Imprimir acórdão
Proc. n.º 676/01 Acórdão nº 136/02
1ª Secção Relatora: Maria Helena Brito
Acordam, em conferência, na 1º Secção do Tribunal Constitucional:
I
1. Por decisão sumária de fls. 566 e seguintes, não se tomou conhecimento do recurso interposto para este Tribunal por F..., Lda., pelos seguintes fundamentos:
'[...]
6. Decorre da leitura do requerimento de interposição do recurso para este Tribunal que a decisão recorrida é o acórdão do Supremo Tribunal de Justiça, de
27 de Setembro de 2001, isto é, o acórdão proferido na sequência de um requerimento de aclaração dirigido pela ora recorrente àquele Tribunal. Constitui pressuposto processual de qualquer recurso interposto ao abrigo da alínea b) do n.º 1 do artigo 70º da Lei do Tribunal Constitucional – o recurso que a recorrente agora interpõe – a aplicação, pelo tribunal recorrido, da norma cuja constitucionalidade é questionada. Sucede que, proferido o acórdão de 15 de Maio de 2001 (supra, 2.), se extinguiu o poder jurisdicional do Supremo Tribunal de Justiça quanto à matéria da causa, não podendo o Supremo, afora os casos de rectificação de erros materiais, sanação de nulidades, esclarecimento de dúvidas e reforma, alterar o decidido
(cfr. artigo 666º, n.º s 1 e 2, do Código de Processo Civil). Consequentemente, nunca poderia o Supremo, no acórdão recorrido, aplicar ao caso dos autos as normas cuja constitucionalidade a recorrente questiona. Na verdade, o Supremo limitou-se a indeferir o requerimento de aclaração, por entender que a esta não havia lugar – ou, dito de outro modo, limitou-se a aplicar as normas legais que regulam a aclaração de decisões judiciais –, bem como a mandar proceder à comunicação prevista no artigo 459º do Código de Processo Civil. Não tendo o tribunal recorrido aplicado as normas cuja constitucionalidade a recorrente questiona, falta um pressuposto processual do presente recurso, não podendo conhecer-se do respectivo objecto.

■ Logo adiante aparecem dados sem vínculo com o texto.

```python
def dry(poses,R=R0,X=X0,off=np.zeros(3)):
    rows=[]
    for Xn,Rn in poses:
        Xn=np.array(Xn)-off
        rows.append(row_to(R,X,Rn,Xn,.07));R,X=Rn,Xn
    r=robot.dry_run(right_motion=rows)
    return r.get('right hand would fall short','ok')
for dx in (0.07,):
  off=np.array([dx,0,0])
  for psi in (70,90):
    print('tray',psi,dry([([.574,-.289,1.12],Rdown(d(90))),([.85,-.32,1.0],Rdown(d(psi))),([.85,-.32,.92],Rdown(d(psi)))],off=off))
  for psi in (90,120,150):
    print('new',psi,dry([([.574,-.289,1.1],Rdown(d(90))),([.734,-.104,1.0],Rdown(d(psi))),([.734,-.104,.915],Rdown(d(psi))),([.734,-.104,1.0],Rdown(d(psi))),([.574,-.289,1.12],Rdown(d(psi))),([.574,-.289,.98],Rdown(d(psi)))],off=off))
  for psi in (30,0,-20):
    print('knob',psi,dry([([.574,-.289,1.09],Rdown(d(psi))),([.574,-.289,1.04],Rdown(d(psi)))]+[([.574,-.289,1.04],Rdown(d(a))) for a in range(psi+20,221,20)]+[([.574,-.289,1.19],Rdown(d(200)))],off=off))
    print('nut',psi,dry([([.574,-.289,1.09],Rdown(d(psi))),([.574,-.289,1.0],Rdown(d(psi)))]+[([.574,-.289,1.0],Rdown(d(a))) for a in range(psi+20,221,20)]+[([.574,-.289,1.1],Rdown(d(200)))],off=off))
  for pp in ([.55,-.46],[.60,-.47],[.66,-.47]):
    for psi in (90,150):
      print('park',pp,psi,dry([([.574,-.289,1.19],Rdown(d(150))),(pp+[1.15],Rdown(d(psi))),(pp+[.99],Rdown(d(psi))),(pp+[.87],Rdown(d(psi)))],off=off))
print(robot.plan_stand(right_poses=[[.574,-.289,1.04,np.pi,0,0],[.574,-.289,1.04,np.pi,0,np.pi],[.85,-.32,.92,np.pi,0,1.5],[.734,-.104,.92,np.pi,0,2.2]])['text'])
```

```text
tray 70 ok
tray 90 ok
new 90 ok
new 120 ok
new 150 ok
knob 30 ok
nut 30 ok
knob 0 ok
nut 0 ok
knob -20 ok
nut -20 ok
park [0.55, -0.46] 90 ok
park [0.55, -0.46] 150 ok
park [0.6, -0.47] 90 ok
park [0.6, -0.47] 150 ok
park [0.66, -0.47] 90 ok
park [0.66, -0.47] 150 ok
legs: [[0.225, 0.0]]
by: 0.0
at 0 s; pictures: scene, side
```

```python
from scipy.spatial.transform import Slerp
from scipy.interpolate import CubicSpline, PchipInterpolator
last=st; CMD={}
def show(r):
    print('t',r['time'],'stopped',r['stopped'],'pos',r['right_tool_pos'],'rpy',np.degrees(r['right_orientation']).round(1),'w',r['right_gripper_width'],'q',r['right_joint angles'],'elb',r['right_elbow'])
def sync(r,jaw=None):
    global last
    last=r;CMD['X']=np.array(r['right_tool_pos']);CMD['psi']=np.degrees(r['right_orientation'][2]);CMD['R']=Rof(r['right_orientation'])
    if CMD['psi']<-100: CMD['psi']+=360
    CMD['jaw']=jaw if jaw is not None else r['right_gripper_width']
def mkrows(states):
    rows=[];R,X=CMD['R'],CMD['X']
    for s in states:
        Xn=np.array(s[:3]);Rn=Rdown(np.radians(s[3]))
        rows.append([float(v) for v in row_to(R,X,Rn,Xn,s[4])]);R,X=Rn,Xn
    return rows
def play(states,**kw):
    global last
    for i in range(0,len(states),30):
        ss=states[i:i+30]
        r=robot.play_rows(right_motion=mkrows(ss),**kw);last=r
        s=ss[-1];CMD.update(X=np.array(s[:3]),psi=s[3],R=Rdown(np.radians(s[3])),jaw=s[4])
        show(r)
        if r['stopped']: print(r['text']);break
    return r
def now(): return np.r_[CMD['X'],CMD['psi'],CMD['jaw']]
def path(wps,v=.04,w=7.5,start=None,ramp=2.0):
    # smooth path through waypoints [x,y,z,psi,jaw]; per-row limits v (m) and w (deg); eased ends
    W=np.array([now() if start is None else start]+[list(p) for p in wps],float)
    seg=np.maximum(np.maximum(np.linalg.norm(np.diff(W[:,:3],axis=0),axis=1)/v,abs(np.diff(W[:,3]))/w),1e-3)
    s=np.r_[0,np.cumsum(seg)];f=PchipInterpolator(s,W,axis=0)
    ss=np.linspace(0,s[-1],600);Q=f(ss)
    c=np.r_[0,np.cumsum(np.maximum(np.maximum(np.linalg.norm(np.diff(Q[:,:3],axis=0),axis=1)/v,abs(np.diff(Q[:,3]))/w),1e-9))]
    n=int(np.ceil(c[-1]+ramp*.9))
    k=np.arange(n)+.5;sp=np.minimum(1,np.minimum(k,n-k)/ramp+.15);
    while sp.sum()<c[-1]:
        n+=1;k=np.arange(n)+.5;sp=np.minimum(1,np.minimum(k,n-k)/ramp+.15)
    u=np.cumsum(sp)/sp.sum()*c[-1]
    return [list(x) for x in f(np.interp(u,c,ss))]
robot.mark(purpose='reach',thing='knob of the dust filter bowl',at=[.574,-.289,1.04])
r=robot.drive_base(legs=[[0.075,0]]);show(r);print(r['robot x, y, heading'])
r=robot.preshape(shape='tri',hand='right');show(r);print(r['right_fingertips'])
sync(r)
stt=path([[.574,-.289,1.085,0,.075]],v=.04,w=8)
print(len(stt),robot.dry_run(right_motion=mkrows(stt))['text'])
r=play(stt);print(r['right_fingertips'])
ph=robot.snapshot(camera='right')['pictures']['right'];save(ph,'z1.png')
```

7. Acrescente-se que outros motivos existem para não se conhecer do objecto do presente recurso. Tal como delimitado pela recorrente, o objecto do recurso prende-se com a questão de «a omissão de conhecimento oficioso de elementos probatórios que constam dos autos e que serviram de base à decisão e que por si importem alteração da decisão proferida não constitui[r] omissão de pronúncia e [...] nesses termos não pode[r] o Supremo Tribunal de Justiça sindicar a decisão do Tribunal da Relação» (supra, 5.). Ora, no acórdão recorrido – o acórdão do Supremo de 27 de Setembro de 2001 – diz-se claramente que, no acórdão cuja aclaração fora pedida, se considerara que a Relação não omitira qualquer dever que lhe fosse imposto pelo n.º 2 do artigo
712º do Código de Processo Civil, até porque «[…] a questão de ter havido ou não erro na apreciação do documento (certidão) que a F..., Lda invocara na revista não fora colocada à Relação por qualquer dos recorrentes» (cfr. fls. 548). É que no anterior acórdão do Supremo de 15 de Maio de 2001 se referira que «[...] no caso, sendo certo que a Relação não abordou a questão de ter havido ou não erro na apreciação do documento que a recorrente invoca agora, certo é também que essa questão não lhe havia sido suscitada por qualquer das partes» (cfr. fls.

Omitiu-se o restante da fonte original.